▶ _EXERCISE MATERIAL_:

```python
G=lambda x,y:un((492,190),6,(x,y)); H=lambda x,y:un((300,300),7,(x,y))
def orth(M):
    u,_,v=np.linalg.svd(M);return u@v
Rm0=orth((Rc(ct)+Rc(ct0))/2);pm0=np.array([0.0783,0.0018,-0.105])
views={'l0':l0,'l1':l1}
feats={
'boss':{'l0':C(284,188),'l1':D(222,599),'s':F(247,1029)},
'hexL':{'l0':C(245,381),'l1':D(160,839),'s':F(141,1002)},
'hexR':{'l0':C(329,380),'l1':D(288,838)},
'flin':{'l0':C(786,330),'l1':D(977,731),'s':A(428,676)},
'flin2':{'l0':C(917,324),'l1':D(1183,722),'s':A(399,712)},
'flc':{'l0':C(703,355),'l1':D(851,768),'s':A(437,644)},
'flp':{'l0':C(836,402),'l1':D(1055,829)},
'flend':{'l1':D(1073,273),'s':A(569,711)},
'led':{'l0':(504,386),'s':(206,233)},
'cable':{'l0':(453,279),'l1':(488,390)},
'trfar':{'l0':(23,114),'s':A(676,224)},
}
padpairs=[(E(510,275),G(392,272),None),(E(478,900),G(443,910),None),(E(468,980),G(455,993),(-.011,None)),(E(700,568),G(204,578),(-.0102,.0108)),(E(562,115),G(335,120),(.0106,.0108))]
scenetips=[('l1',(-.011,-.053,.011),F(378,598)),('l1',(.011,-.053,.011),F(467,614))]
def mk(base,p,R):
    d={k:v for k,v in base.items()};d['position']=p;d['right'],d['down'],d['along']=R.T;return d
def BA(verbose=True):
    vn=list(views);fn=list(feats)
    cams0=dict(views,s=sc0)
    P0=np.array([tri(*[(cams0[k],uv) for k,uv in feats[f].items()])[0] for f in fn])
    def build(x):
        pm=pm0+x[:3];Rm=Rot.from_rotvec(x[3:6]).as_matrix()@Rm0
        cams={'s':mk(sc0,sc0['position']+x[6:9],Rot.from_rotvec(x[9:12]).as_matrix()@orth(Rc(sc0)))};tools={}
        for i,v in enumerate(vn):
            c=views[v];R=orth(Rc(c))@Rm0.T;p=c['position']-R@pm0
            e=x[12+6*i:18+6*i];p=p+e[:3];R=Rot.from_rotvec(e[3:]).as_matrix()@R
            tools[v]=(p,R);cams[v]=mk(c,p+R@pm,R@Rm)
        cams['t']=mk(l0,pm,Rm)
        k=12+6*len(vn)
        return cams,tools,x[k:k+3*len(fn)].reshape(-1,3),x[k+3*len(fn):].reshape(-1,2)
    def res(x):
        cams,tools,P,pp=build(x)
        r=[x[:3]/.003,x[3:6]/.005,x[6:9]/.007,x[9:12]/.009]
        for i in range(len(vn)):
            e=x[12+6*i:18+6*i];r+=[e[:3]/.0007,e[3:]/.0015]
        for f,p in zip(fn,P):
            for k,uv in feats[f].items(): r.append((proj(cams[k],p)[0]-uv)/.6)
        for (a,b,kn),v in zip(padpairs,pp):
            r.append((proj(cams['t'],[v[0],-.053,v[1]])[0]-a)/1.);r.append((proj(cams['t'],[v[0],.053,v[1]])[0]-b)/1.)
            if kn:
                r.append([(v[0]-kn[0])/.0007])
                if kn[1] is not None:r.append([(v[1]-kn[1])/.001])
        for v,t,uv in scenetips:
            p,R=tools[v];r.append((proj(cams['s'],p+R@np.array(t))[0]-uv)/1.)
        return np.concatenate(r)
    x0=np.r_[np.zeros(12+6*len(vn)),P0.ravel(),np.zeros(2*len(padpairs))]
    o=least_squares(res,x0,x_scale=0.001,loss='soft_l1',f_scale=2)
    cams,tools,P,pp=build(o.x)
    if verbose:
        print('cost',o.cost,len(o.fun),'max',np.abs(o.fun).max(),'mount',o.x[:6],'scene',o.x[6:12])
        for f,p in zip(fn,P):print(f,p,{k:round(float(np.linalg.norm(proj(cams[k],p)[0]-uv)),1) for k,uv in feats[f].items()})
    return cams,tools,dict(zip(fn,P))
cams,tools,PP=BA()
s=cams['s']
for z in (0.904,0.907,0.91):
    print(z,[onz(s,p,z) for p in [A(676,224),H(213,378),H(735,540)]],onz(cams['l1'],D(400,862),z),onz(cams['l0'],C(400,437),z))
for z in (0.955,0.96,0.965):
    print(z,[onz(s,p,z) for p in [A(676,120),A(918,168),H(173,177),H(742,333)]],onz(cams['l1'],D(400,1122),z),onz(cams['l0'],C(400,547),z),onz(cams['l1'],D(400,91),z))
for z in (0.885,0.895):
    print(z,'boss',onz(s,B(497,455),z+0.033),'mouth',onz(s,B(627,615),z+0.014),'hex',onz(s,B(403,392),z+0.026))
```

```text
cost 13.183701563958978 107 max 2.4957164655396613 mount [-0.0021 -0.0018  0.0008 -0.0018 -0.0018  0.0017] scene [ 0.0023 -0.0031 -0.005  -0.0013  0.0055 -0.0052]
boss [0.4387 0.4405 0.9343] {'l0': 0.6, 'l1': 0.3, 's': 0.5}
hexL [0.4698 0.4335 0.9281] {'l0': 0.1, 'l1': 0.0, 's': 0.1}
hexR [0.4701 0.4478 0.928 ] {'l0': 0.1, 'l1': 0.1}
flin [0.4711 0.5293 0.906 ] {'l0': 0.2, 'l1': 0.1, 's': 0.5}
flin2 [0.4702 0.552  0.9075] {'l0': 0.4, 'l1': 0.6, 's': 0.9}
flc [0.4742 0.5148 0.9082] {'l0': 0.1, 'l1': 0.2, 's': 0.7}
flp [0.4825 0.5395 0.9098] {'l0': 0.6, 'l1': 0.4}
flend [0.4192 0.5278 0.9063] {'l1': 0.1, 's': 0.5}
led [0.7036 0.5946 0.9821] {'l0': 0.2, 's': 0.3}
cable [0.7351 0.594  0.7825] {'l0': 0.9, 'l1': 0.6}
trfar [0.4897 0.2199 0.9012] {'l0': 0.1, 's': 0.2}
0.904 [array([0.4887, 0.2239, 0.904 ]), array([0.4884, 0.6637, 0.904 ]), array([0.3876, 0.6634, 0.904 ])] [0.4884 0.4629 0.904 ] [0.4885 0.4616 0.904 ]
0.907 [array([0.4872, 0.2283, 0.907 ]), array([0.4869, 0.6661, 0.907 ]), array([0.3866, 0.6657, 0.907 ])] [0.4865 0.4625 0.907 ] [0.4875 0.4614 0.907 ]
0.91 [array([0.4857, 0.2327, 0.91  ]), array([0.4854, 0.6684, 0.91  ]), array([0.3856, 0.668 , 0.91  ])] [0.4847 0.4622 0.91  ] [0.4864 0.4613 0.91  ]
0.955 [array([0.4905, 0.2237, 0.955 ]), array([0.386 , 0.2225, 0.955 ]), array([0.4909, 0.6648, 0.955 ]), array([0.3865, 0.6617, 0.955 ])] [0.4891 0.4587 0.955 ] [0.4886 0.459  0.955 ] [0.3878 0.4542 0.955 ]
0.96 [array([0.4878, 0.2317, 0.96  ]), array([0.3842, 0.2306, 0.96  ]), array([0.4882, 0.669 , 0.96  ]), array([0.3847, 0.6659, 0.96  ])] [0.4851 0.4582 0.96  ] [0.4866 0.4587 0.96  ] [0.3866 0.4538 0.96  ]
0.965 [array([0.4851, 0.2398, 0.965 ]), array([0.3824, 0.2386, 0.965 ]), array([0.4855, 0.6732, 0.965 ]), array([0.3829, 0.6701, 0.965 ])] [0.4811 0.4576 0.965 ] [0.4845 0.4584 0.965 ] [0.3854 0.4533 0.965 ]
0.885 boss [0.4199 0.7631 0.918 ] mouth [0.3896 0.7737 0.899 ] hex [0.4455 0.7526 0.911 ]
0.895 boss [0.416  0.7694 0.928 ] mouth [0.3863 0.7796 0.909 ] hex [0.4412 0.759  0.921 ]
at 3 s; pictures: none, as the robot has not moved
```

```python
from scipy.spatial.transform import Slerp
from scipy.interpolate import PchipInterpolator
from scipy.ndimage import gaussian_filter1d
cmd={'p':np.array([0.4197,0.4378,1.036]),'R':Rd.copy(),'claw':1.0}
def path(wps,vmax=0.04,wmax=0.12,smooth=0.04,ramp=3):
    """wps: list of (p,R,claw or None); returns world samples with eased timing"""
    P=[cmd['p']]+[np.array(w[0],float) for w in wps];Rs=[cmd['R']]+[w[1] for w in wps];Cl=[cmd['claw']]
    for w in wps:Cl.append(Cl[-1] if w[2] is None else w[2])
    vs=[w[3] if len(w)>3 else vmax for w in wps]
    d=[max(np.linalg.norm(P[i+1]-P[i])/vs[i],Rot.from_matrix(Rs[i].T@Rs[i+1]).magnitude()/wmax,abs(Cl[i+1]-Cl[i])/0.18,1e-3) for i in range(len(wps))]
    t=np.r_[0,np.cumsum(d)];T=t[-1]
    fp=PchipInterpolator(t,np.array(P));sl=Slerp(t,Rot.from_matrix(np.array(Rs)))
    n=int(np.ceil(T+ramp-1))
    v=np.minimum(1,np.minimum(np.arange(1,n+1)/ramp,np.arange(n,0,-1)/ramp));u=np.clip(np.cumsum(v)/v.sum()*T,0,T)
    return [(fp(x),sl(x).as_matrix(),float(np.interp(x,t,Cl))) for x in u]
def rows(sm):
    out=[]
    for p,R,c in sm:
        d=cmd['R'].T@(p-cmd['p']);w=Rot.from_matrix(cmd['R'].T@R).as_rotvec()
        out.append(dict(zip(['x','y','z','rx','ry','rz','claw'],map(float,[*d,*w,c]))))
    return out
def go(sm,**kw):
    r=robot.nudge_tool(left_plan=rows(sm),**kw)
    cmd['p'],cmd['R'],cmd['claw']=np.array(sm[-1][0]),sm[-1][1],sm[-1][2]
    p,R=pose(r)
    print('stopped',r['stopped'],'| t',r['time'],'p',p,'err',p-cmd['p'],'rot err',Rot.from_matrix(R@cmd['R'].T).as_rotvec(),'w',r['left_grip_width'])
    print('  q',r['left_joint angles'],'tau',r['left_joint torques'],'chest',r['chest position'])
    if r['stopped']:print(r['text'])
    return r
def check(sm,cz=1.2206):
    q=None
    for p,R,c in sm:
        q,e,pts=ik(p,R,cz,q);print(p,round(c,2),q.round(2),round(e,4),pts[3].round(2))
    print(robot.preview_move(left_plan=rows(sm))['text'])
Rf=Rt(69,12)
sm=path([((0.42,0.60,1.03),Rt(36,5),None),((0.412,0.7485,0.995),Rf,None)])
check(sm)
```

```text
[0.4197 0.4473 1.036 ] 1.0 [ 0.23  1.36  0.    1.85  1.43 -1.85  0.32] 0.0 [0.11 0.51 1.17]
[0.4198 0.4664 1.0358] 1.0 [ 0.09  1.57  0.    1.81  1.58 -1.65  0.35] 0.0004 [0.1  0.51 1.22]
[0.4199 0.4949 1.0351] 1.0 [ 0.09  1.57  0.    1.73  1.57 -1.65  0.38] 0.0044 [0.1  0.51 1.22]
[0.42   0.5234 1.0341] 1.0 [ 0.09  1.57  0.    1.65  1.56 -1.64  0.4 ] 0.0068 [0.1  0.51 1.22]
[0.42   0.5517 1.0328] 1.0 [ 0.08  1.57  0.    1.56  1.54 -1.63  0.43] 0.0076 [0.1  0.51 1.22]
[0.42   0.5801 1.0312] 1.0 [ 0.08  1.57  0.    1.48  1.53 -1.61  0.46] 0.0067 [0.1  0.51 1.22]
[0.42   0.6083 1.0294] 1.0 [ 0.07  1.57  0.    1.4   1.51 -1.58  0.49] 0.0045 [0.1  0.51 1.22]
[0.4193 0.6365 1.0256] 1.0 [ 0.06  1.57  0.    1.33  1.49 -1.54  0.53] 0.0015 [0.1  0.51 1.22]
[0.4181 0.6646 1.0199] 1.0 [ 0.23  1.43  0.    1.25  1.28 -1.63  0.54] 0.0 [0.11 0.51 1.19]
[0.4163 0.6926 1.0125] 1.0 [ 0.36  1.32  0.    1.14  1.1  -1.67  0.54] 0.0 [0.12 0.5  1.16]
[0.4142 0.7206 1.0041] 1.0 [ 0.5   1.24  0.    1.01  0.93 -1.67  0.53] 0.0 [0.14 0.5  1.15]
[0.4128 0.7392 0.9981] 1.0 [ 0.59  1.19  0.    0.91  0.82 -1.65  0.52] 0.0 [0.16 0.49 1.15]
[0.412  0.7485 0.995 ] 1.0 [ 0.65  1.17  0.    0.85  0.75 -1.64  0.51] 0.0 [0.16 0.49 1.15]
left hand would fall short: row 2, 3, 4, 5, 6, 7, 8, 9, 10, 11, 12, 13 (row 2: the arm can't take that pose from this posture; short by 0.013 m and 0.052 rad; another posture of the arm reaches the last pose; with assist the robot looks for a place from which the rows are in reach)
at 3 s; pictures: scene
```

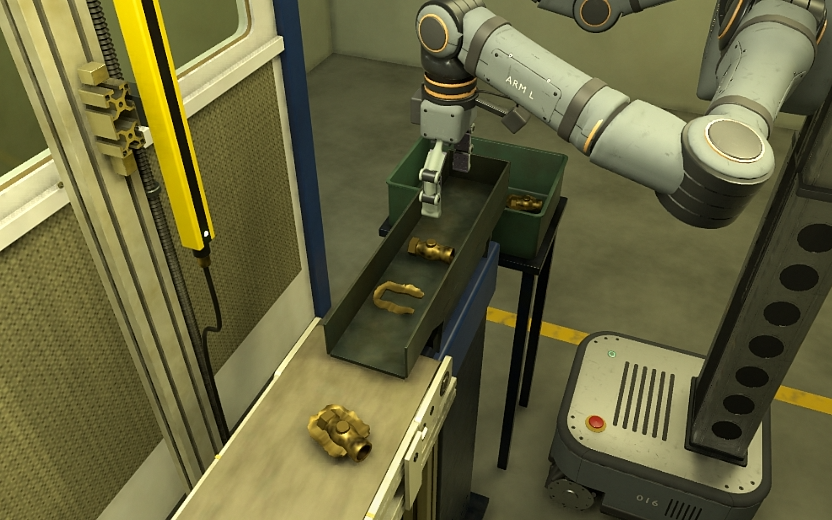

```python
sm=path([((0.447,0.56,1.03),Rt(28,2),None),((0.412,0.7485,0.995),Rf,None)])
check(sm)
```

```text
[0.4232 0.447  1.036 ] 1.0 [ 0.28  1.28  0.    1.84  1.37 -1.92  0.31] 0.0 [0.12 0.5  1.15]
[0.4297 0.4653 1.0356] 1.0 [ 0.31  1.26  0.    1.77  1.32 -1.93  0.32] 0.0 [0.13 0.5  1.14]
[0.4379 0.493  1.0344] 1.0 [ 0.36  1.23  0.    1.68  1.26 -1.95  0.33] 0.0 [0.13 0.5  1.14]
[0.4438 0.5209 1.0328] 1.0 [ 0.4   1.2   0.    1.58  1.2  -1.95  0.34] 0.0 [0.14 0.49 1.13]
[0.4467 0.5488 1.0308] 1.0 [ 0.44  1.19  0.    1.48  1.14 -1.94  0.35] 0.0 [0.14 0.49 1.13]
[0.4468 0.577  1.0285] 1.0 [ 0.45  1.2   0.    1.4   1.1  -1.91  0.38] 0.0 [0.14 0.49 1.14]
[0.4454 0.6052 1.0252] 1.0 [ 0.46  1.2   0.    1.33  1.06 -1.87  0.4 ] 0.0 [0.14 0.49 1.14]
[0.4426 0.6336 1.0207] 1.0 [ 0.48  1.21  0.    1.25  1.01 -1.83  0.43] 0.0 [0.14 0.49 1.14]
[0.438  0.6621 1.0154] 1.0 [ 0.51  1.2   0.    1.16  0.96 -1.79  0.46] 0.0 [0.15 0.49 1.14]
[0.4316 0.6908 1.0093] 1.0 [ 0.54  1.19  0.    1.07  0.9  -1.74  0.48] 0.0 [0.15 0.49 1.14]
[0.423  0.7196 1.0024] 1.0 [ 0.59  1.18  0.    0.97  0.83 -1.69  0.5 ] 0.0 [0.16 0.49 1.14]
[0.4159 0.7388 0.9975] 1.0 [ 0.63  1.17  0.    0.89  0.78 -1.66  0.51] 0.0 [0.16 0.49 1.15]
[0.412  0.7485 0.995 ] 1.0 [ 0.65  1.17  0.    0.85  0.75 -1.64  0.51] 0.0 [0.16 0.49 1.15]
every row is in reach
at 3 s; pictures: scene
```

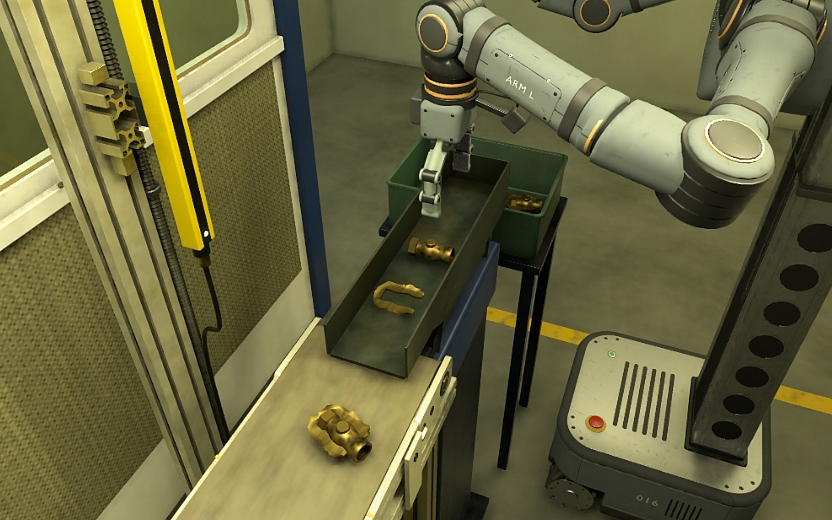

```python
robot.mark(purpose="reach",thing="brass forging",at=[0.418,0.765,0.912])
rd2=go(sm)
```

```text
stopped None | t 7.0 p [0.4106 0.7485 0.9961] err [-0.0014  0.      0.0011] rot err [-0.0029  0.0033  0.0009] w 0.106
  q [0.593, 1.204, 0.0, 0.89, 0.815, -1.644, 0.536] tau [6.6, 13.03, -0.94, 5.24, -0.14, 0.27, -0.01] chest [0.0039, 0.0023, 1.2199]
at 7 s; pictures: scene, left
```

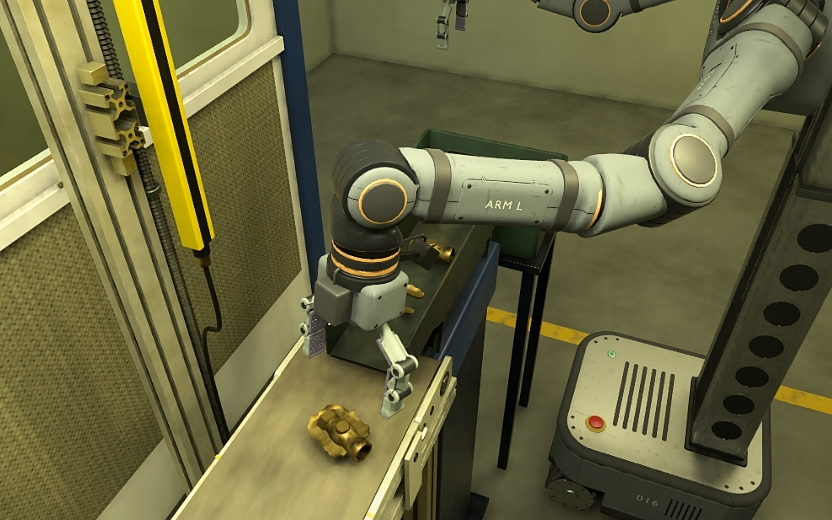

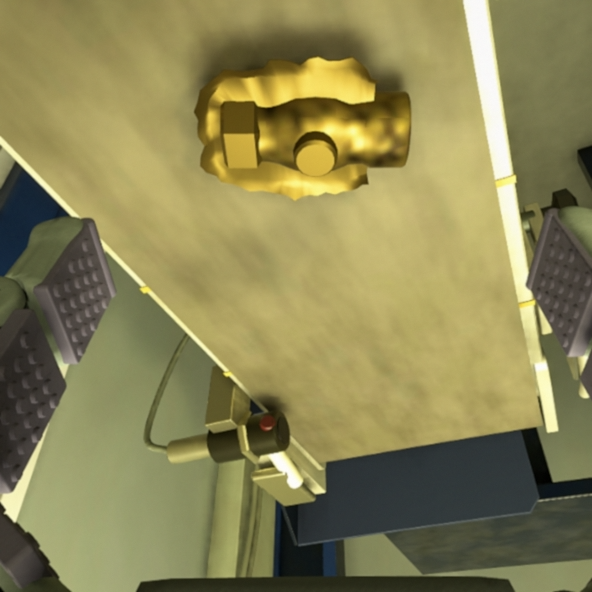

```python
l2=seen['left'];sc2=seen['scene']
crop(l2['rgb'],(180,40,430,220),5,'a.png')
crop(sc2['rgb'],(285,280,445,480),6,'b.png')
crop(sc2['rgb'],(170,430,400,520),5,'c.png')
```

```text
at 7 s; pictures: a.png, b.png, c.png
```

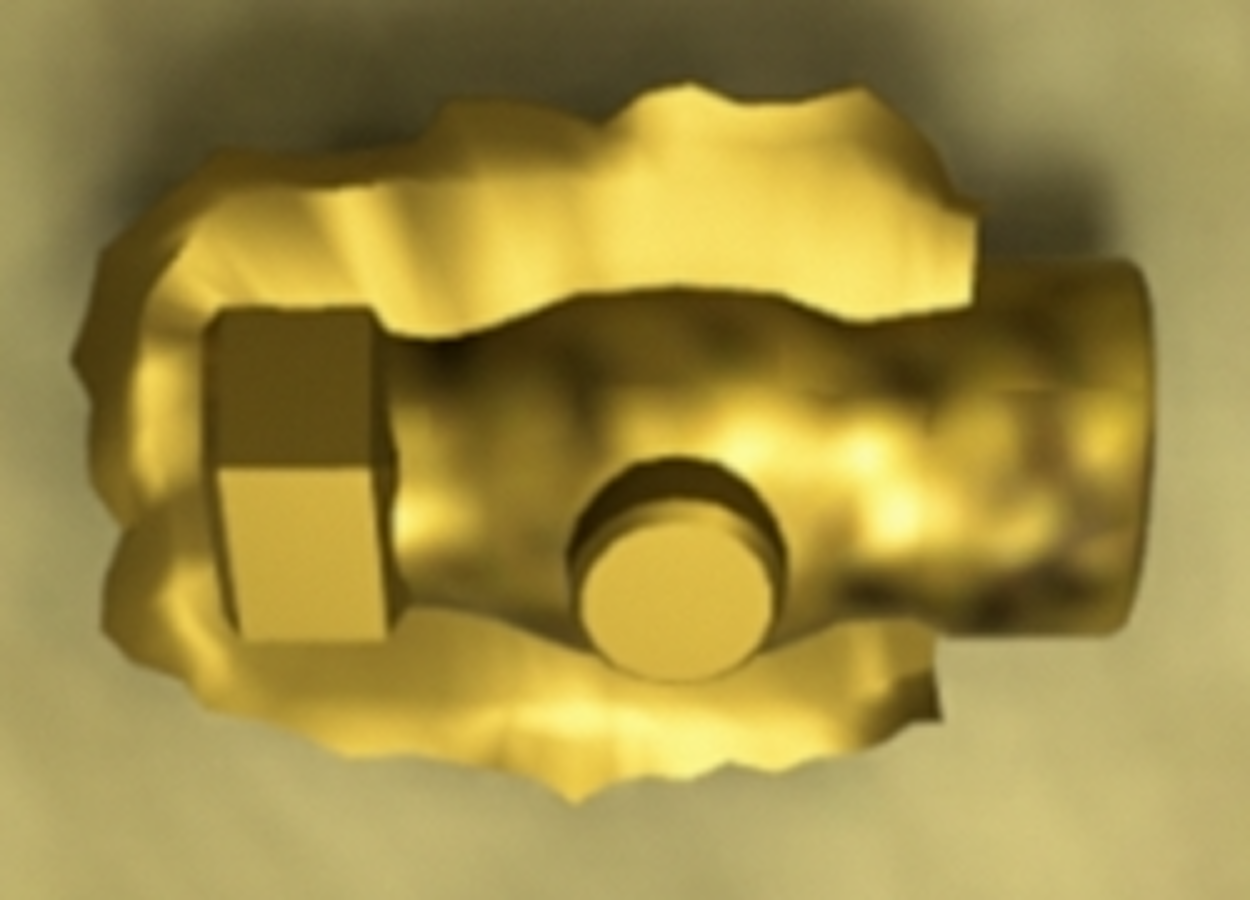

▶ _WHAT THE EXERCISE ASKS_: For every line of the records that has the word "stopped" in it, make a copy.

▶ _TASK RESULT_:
    print('stopped',r['stopped'],'| t',r['time'],'p',p,'err',p-cmd['p'],'rot err',Rot.from_matrix(R@cmd['R'].T).as_rotvec(),'w',r['left_grip_width'])
    if r['stopped']:print(r['text'])
stopped None | t 7.0 p [0.4106 0.7485 0.9961] err [-0.0014  0.      0.0011] rot err [-0.0029  0.0033  0.0009] w 0.106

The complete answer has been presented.